La moda de censurar en Internet ha tardado más de la cuenta, pero por fin ha llegado. Los censores, los represores, los temerosos de la libertad del otro que ven pederastas en cada nodo, comienzan a imponerse con sus miedos mezquinos y pegadizos. Alertan sobre sitios como Facebook, donde la gente deja sus fotos y las de sus hijos. Aluden veladamente a la lascivia con la que algunos ‘pervertidos’ (‘predadores sexuales’ les llaman) pueden interpretar dichas fotos, y así de paso se aseguran de que nos meten bajo el control de su cobardía espiritual.

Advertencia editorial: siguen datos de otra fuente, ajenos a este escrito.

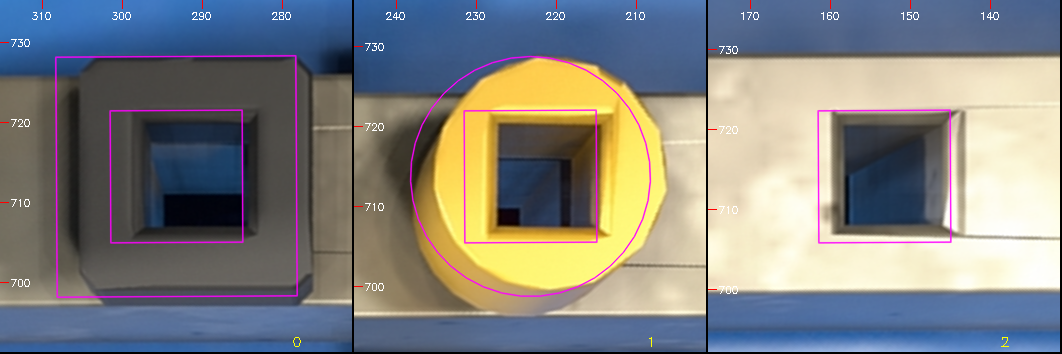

Es cierto que el que se comunica se expone, tanto en Internet como fuera de ella. El que muestra su vida a los demás, el que cuenta sus problemas o sus alegrías y muestra su humanidad, está más expuesto que el que lo esconde todo bajo un rostro impenetrable. Es más frágil pero menos paranoico.

Sin querer hacer apología del exhibicionismo emocional (que me repugna) sí me parece saludable la comunicación online: el colgar fotos, dar opiniones… Dar señales de vida en toda su extensión. Incluso con mayor ahínco que fuera de la Red, pues en cierto modo, la libertad de expresión es una conquista que en Internet viene por defecto. O debería.

Los amigos de lo oscuro quieren que quitemos las fotos de las tetas y los culos de nuestros blogs, que los niños no puedan salir sonriendo y desnudos en nuestros perfiles de Facebook (¿acaso no están llenas las playas de niños desnudos?) y que en los sitios de vídeos se muestre una realidad plácida y premenstrual.

Si su campaña triunfa, preparémonos para tener que navegar con nuestra identidad tapada con una burka digital.